Then, there are the underlying political themes and constant references to death. "If this is serious, I'll hide my heart in dark parades, to dance between the scissors' blades without getting cut. I drew an X on your city's name, lights out, black out, blow out the candles again," goes the woefully catchy "Division St."

Rickly makes everyone else's life look like a walk in the park, a park with perfect weather, piles of unclaimed money and moving sidewalks to make things as easy as possible.
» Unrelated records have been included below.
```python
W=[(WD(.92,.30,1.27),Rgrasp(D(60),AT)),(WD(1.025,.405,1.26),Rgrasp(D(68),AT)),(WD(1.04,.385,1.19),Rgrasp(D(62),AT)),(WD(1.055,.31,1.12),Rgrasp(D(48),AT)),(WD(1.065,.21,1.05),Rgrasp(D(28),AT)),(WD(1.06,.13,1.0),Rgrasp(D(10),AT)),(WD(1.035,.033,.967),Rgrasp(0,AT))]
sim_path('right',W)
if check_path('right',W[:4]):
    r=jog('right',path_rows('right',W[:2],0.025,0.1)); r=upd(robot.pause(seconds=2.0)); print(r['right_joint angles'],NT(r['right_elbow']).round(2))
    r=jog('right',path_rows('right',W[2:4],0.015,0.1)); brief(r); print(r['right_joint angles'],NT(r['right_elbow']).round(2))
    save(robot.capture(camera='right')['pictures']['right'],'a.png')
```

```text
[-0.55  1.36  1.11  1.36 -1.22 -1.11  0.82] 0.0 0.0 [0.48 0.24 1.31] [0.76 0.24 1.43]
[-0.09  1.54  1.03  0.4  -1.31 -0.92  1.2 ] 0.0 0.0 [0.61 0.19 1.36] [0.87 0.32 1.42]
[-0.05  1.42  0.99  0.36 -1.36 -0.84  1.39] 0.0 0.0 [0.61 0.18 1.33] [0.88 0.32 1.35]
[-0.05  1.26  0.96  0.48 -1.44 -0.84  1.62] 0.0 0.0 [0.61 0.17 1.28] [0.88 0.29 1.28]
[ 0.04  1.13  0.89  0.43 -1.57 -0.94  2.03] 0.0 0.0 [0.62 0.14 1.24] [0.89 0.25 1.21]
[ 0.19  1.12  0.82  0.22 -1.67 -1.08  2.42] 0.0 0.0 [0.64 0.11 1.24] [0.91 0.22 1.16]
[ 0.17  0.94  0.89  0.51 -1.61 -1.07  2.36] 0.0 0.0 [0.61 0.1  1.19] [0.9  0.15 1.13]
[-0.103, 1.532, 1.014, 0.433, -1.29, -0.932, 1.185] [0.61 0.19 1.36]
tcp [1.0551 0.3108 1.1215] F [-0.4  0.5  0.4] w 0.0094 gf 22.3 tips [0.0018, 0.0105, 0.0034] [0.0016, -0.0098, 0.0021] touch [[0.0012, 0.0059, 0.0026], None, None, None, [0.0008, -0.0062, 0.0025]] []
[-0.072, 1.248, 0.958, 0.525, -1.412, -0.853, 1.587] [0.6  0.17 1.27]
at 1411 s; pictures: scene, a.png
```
Rickly's misery swims in a sea full of minor chords and lingering keyboards. Distorted explosions of songs such as "Steps Ascending" and "Between the Rupture and the Rapture" threaten to blow out eardrums and change lives. Nothing this disturbing has ever sounded so good. On the title track, when Rickly sings, "I was 5 years old, my best friend's older brother died, he fell from these cliffs and the river washed him away," the melody lingers just as long as the message.

"War All the Time" is not an easy listen. In a time of political scandal and false identities it stands up and (literally) screams the truth at deafening volumes. It will amaze just as many people as it makes uncomfortable.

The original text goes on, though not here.